Late gadolinium enhancement and presenting heart failure class were the strongest univariate predictors of mortality in our cohort. Heart failure is known to be associated with poor outcomes in these patients [4, 5]. Stratified by heart failure class, LGE remains predictive of mortality, suggesting additional prognostic value to clinical presentation. Other univariate predictors of mortality include low voltage on electrocardiogram and inferolateral thickness, markers indicative of degree of myocardial involvement. Light chain amyloidosis is a rare disease and our single-center study is limited by the small sample size. Despite the high proportion of mortality in this cohort, the small sample size and absolute number of mortality preclude Cox multivariable modeling to assess the independent interactions among the variables, a significant limitation of the study. The small sample size leads to unstable parameter estimates and the absence of mortality in LGE-negative subjects produces non-estimable hazard ratios in Cox multivariable techniques. Therefore the results of the study need to be validated in multicenter studies involving larger number of patients. Our work represents a long-term study of the outcomes of light chain amyloidosis patients following cardiac MRI. The current study adds strength to the value of LGE in the work up of light chain amyloidosis: it is useful not only as a diagnostic tool with high sensitivity and specificity for detecting cardiac involvement as reported by Vogelsberg and colleagues [7] but in addition, the presence of LGE has adverse long-term prognostic implication that may be useful for risk-stratification. In contrast, Maceira and colleagues [8] recently reported that the presence of LGE in AL subjects had a trend, but not statistically significant, of reduced survival compared to those without LGE. However, when they used the T1 difference between subepicardium and subendocardium 2 minutes post-gadolinium injection, they noted worse prognosis if the difference was lower than 23 ms. They attributed the difference in prognostic value of gross presence of LGE versus quantification of gadolinium kinetics in AL by the superior discrimination by gadolinium kinetics for the severity and transmurality of amyloid burden. Our protocol did not allow us to measure the intramyocardial T1 difference in our cohort so this study is not able to confirm their findings.

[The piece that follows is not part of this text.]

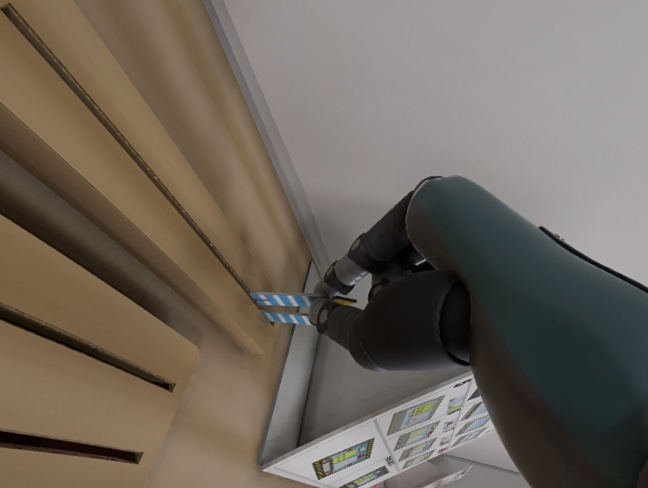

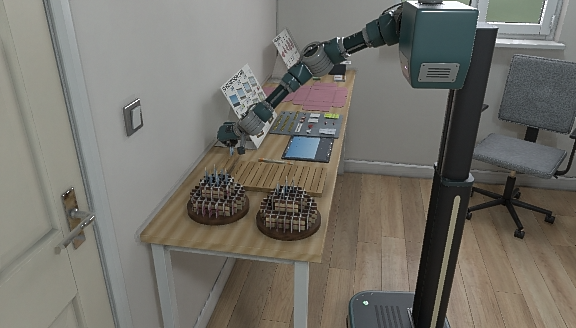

Potential Mechanism of Adverse Outcomes in AL

The mechanism underlying adverse outcome in patients with late gadolinium enhancement, a marker of cardiac amyloid involvement, is not established but may lie in tissue toxicity from light chain amyloid deposition. Autopsy studies reveal that the presence of amyloid in the perivascular and interstitial space is associated with histologic evidence of myocardial ischemia in 74% of patients [16]. Epicardial coronary perivascular infiltration is seen in 97% of coronaries that are predominantly but not exclusively non-obstructive [17]; patients present with angina, have impaired myocardial flow reserve and elevated troponin, indicating myocyte necrosis [4, 1821]. In colon specimens, markers of oxidative tissue stress such as lipid peroxidation products (hydroxynonenal and thiobarbituric acid reactive substances) and protein carbonyls were present surrounding amyloid deposits [22]. In rodent models, brief exposure to light chains derived from light chain amyloid patients caused oxidative stress leading to cardiomyocyte dysfunction [23, 24]. Amyloid deposition in the heart is associated with diastolic dysfunction [10, 13, 14] but recently, systolic dysfunction in the form of intraventricular dyssynchrony has been increasingly recognized [15, 25]. Recent data also suggest endothelial dysfunction in peripheral and coronary arterioles exposed to AL light chains associated with oxidative stress that may be contributing to microvascular disease [26, 27].

Conclusion

In conclusion, late gadolinium enhancement on cardiac magnetic resonance imaging is associated with poor long-term survival in light chain AL amyloidosis, even adjusted for heart failure class presentation. This finding may be useful in identifying high risk patients and adds prognostic value to the known diagnostic value of LGE in light chain amyloidosis.